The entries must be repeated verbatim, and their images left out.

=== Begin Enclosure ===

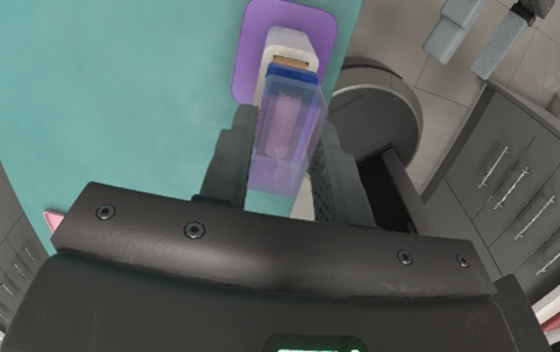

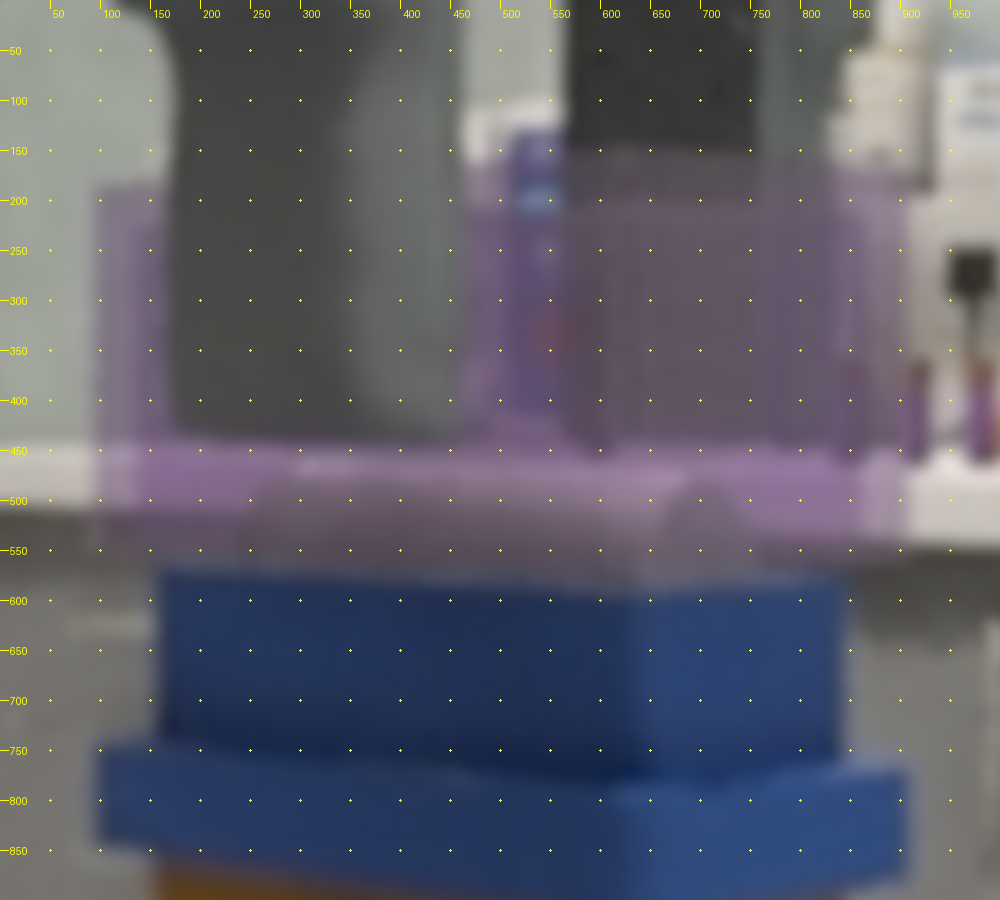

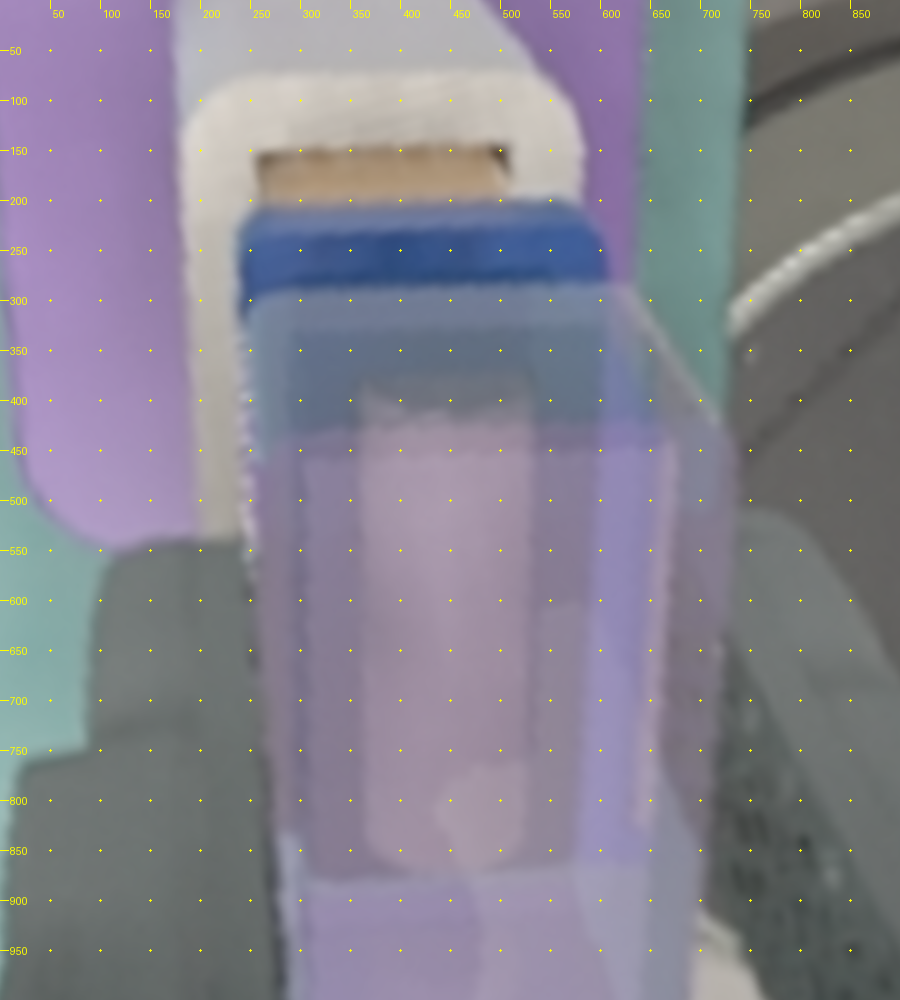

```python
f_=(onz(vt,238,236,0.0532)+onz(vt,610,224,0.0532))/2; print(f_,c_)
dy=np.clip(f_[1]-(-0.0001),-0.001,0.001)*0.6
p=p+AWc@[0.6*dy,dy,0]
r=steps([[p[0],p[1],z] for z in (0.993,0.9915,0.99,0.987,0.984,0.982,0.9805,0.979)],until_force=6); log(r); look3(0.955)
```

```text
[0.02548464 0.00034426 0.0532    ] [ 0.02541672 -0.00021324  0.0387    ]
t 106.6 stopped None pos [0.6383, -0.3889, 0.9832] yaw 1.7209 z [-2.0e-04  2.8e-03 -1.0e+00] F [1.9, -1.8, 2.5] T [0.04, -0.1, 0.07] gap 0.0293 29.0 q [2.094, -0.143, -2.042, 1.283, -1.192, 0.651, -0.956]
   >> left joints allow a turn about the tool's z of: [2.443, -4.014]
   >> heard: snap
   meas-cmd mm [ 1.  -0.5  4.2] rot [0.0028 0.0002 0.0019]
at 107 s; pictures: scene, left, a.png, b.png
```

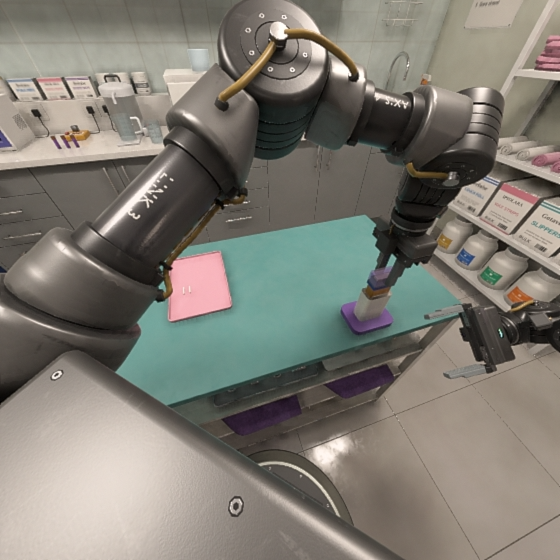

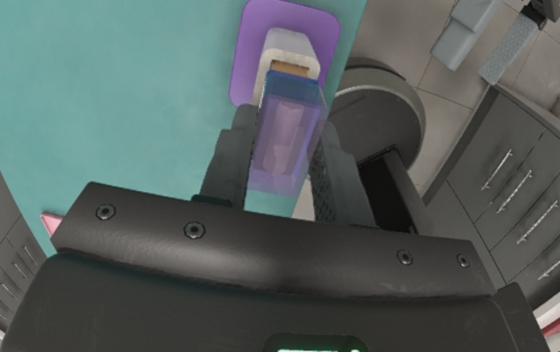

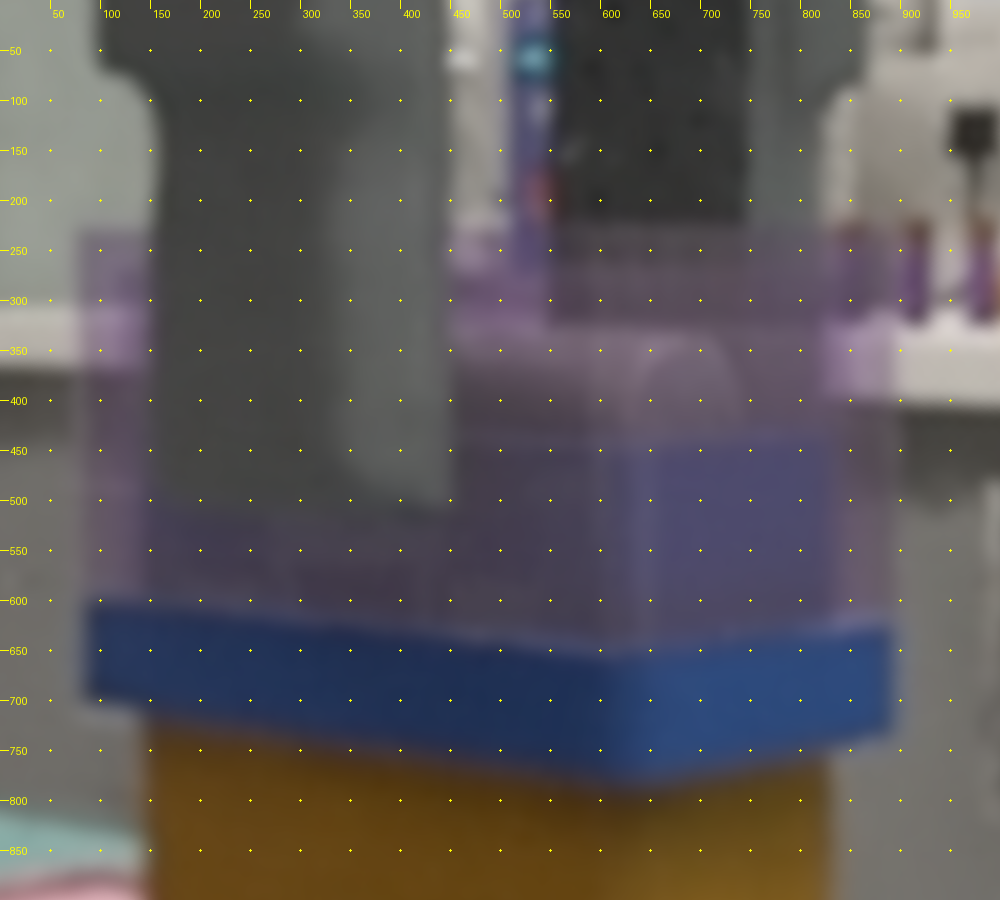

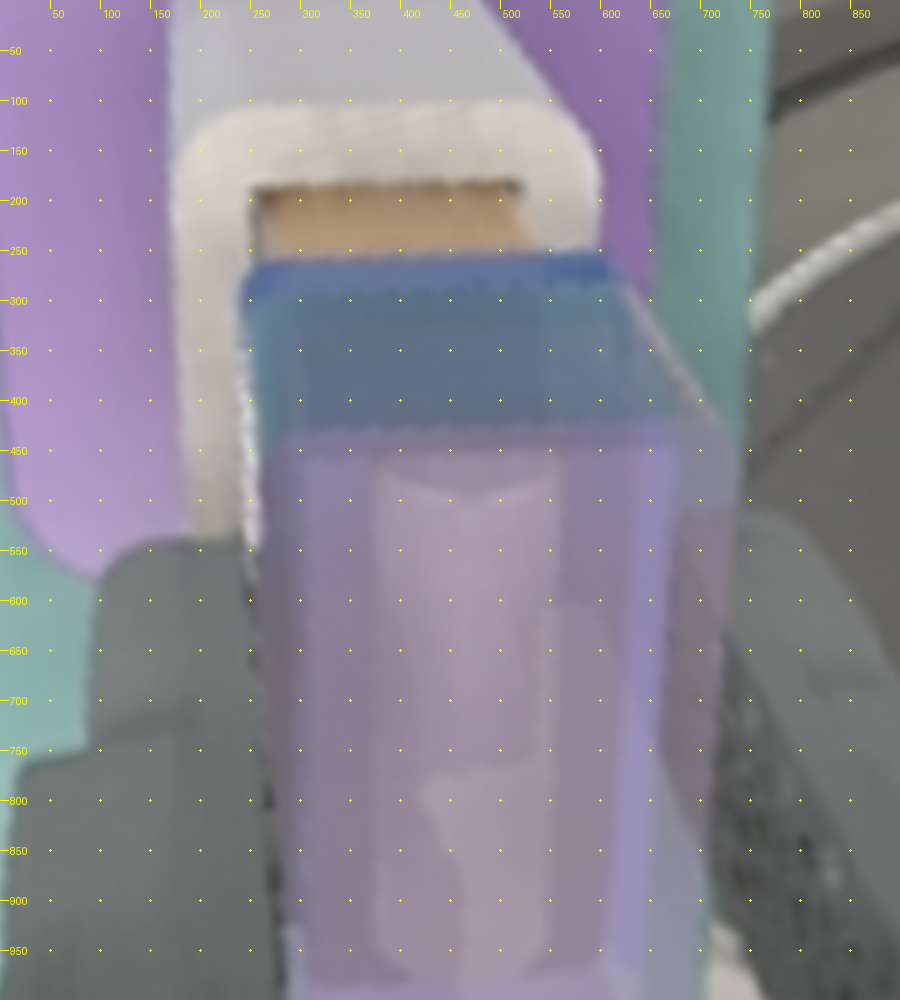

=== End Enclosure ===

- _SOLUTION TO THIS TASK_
```python
f_=(onz(vt,238,236,0.0532)+onz(vt,610,224,0.0532))/2; print(f_,c_)
dy=np.clip(f_[1]-(-0.0001),-0.001,0.001)*0.6
p=p+AWc@[0.6*dy,dy,0]
r=steps([[p[0],p[1],z] for z in (0.993,0.9915,0.99,0.987,0.984,0.982,0.9805,0.979)],until_force=6); log(r); look3(0.955)
```

```text
[0.02548464 0.00034426 0.0532    ] [ 0.02541672 -0.00021324  0.0387    ]
t 106.6 stopped None pos [0.6383, -0.3889, 0.9832] yaw 1.7209 z [-2.0e-04  2.8e-03 -1.0e+00] F [1.9, -1.8, 2.5] T [0.04, -0.1, 0.07] gap 0.0293 29.0 q [2.094, -0.143, -2.042, 1.283, -1.192, 0.651, -0.956]
   >> left joints allow a turn about the tool's z of: [2.443, -4.014]
   >> heard: snap
   meas-cmd mm [ 1.  -0.5  4.2] rot [0.0028 0.0002 0.0019]
at 107 s; pictures: scene, left, a.png, b.png
```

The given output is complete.